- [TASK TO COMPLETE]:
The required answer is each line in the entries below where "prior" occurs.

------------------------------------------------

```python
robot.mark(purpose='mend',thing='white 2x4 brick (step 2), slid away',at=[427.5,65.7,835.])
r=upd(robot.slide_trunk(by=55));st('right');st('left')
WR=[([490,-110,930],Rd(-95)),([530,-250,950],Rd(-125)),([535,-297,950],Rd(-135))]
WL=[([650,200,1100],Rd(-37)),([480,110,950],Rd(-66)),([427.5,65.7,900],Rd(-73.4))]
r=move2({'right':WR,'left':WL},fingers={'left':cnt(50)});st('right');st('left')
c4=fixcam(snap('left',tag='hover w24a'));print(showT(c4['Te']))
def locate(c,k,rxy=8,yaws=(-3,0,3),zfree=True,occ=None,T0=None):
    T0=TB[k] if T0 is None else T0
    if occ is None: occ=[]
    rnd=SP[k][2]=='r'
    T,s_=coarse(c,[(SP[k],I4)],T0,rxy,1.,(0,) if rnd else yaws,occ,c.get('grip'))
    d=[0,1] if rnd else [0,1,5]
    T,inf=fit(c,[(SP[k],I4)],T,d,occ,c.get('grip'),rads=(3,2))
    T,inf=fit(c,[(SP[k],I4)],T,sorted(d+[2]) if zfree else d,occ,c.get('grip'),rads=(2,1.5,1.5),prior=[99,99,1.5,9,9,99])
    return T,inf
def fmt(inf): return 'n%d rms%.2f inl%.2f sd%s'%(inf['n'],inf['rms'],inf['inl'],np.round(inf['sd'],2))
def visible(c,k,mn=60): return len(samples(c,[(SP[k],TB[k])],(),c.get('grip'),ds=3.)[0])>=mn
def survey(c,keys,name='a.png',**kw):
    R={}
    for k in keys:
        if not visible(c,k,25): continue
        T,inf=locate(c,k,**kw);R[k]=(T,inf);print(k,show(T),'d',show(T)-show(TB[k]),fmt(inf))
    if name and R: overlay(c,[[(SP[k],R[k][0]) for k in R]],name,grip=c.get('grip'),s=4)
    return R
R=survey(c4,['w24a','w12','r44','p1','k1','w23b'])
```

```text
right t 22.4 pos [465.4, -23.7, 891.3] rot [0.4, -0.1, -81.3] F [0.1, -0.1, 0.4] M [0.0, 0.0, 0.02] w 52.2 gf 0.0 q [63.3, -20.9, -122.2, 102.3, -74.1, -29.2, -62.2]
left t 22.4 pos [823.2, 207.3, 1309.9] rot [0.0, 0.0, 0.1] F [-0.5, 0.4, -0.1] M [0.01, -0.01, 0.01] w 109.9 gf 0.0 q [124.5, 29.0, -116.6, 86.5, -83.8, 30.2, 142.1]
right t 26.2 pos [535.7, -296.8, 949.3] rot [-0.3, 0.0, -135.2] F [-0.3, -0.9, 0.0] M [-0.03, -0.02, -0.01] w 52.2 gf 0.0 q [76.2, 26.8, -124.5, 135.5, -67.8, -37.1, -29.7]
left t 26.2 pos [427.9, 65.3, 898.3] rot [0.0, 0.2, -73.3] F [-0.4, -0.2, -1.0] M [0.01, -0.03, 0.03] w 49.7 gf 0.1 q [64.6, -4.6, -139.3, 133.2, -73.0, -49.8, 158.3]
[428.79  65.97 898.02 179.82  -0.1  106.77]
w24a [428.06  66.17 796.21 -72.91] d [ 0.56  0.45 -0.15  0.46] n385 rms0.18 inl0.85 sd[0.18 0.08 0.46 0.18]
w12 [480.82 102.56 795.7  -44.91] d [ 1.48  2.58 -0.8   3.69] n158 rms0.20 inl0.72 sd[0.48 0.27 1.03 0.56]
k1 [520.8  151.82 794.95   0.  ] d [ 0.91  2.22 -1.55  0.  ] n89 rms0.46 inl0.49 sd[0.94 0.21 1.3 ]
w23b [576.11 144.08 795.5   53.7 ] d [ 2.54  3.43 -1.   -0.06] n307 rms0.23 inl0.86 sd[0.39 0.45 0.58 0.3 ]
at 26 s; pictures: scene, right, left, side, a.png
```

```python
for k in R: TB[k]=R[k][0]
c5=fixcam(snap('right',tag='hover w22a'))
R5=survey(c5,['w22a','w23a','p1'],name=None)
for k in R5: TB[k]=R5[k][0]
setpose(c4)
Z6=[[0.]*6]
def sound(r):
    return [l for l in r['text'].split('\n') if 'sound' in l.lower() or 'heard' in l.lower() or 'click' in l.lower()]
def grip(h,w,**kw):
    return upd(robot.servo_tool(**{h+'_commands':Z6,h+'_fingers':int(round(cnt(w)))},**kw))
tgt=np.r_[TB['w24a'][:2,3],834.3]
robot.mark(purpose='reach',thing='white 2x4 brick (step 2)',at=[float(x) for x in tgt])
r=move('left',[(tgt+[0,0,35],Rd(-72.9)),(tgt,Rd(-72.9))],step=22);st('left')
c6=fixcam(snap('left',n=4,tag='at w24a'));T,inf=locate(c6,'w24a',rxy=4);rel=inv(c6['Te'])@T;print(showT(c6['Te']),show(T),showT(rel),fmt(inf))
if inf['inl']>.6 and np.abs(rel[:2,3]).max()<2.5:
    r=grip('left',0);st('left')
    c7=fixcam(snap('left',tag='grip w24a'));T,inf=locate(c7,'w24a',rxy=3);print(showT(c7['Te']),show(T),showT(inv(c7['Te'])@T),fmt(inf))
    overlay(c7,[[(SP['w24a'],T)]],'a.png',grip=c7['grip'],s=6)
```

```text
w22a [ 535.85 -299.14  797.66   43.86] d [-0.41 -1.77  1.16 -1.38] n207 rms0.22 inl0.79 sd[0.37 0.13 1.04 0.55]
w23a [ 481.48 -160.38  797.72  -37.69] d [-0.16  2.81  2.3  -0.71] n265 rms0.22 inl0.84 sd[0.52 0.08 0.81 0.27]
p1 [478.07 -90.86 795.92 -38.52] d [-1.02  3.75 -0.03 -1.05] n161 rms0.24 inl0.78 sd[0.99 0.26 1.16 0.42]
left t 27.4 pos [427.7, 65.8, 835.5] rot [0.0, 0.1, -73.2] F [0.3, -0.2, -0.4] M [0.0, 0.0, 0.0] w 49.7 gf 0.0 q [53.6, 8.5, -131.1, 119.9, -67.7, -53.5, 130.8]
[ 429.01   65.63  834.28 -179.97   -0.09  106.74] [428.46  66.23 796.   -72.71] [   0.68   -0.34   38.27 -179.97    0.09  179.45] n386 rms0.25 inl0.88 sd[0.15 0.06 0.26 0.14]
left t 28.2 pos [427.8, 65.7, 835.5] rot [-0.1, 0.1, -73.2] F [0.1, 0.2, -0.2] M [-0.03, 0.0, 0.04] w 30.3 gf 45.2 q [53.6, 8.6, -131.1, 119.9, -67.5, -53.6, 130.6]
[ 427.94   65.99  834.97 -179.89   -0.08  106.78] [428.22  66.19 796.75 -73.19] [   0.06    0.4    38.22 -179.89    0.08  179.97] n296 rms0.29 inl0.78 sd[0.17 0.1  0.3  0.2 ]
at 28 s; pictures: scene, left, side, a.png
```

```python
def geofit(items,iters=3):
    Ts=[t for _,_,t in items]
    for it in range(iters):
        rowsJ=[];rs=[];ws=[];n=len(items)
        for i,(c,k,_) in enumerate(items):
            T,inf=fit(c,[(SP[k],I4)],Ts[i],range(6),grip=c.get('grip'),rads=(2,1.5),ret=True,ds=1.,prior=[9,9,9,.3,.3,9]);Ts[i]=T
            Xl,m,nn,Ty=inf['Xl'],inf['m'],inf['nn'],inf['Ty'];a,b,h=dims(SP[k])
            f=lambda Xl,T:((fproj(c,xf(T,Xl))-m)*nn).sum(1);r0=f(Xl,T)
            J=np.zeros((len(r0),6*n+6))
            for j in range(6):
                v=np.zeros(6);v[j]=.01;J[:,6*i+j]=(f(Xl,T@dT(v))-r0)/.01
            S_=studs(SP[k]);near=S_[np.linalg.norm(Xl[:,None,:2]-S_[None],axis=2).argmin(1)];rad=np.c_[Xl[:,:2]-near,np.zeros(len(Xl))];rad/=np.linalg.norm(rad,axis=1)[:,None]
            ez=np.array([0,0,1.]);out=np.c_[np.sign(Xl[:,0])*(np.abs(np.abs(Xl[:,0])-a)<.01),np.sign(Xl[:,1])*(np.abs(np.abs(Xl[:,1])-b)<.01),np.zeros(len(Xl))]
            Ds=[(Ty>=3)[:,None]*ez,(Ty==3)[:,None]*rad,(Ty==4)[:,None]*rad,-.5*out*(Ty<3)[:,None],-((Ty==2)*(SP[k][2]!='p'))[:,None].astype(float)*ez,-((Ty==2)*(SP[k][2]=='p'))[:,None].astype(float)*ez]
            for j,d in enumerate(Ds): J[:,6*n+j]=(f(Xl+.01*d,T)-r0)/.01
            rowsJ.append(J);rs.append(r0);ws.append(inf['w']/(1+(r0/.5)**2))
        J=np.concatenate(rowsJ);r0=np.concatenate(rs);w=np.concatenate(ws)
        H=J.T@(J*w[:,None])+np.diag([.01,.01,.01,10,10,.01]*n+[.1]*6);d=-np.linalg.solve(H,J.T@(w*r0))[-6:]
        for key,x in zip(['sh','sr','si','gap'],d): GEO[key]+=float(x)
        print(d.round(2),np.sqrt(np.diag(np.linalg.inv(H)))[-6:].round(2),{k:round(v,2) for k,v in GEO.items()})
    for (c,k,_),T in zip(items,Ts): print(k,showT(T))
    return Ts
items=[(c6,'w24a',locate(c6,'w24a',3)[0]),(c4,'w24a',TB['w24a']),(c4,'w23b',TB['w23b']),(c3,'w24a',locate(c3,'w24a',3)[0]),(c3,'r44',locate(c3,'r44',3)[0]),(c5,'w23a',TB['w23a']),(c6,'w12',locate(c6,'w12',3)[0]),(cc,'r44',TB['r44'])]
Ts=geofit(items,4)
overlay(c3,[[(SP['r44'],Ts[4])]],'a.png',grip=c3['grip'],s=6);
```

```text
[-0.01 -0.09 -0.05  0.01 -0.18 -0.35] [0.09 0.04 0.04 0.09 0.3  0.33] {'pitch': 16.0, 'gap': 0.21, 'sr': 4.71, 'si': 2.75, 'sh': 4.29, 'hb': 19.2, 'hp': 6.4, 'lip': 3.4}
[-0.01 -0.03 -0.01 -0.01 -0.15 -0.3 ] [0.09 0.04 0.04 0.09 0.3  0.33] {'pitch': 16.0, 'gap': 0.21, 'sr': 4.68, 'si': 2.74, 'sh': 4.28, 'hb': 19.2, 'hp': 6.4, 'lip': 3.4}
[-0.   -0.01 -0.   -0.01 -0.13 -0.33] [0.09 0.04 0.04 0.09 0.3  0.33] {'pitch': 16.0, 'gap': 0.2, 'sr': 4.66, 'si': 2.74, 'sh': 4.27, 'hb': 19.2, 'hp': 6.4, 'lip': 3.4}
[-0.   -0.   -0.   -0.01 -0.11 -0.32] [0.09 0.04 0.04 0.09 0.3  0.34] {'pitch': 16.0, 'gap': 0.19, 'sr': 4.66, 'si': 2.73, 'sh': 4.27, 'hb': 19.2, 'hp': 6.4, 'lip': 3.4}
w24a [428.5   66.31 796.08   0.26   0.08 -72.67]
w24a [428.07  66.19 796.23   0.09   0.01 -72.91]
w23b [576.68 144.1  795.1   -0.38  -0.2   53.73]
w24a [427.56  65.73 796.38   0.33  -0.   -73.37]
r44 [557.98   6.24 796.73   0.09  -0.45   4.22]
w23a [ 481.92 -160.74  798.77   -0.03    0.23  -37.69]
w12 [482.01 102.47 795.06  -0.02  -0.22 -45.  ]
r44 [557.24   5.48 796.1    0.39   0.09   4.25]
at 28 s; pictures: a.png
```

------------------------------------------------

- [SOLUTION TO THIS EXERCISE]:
    T,inf=fit(c,[(SP[k],I4)],T,sorted(d+[2]) if zfree else d,occ,c.get('grip'),rads=(2,1.5,1.5),prior=[99,99,1.5,9,9,99])
            T,inf=fit(c,[(SP[k],I4)],Ts[i],range(6),grip=c.get('grip'),rads=(2,1.5),ret=True,ds=1.,prior=[9,9,9,.3,.3,9]);Ts[i]=T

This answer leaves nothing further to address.